Il la regarda enfin vraiment. Il y avait dans ses yeux une douleur brute, mais aussi quelque chose de plus tendre – une fissure dans la colère.
— J'ai besoin de temps, dit-il. Pas de distance, de temps. Je ne peux pas effacer ce qui s'est passé en une soirée. Mais je ne te dis pas adieu.
Il tendit la main, sans la toucher, juste à quelques centimètres de son visage.
— Pour Surrey Bridge, c'est demain. Il y a une chance que je ne revienne pas. Je ne veux pas que ce soit sur une dispute.
Sa voix se brisa et Maggie sentit ses propres larmes monter.
— Je t'attendrai, murmura-t-elle.
— Je veux croire que oui, dit-il. Mais je ne te promets rien. Pas encore.
Il tourna les talons et descendit les escaliers, laissant Maggie seule devant sa porte, la lettre toujours froissée dans sa main, la promesse d'attente suspendue dans l'air humide de l'après-midi.

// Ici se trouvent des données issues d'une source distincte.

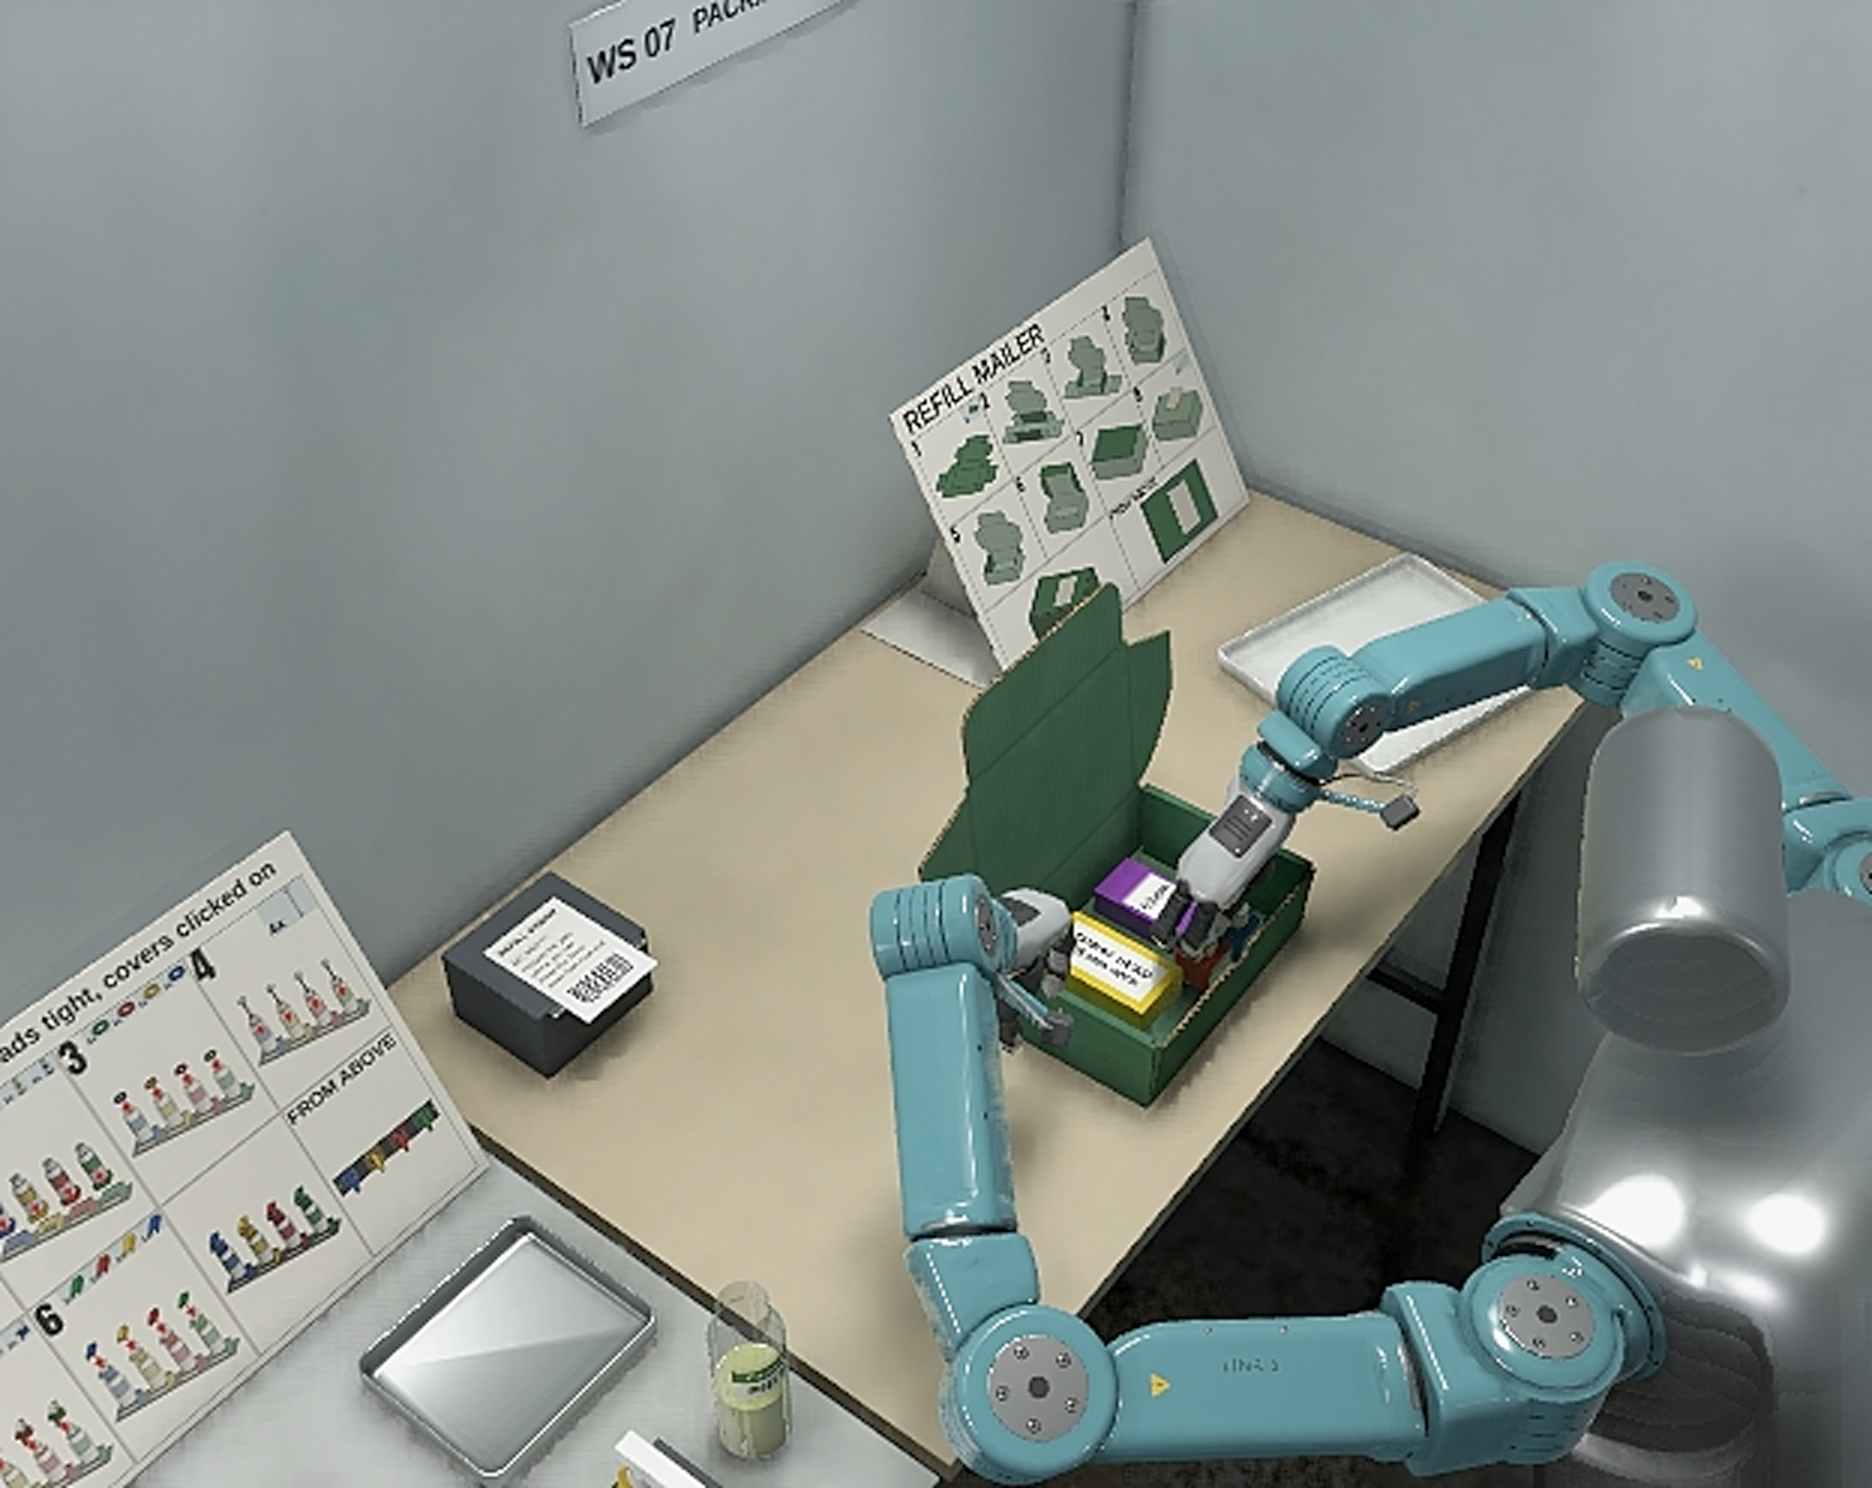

Elle entra chez elle, ferma la porte, s'y adossa. Son regard tomba sur l'enveloppe de Mrs Elliott, toujours dissimulée, la médaille allemande à l'intérieur. Thomas ne savait rien de cette dernière vérité. Et elle venait de comprendre, avec une certitude glaciale, qu'elle devait la lui dire avant Surrey Bridge – peu importe le prix.
Elle rouvrit l'enveloppe, sortit la médaille. Dans le silence de la pièce vide, elle sut que sa confession n'était pas complète. Elle n'avait peut-être plus qu'un jour pour achever ce qu'elle avait commencé.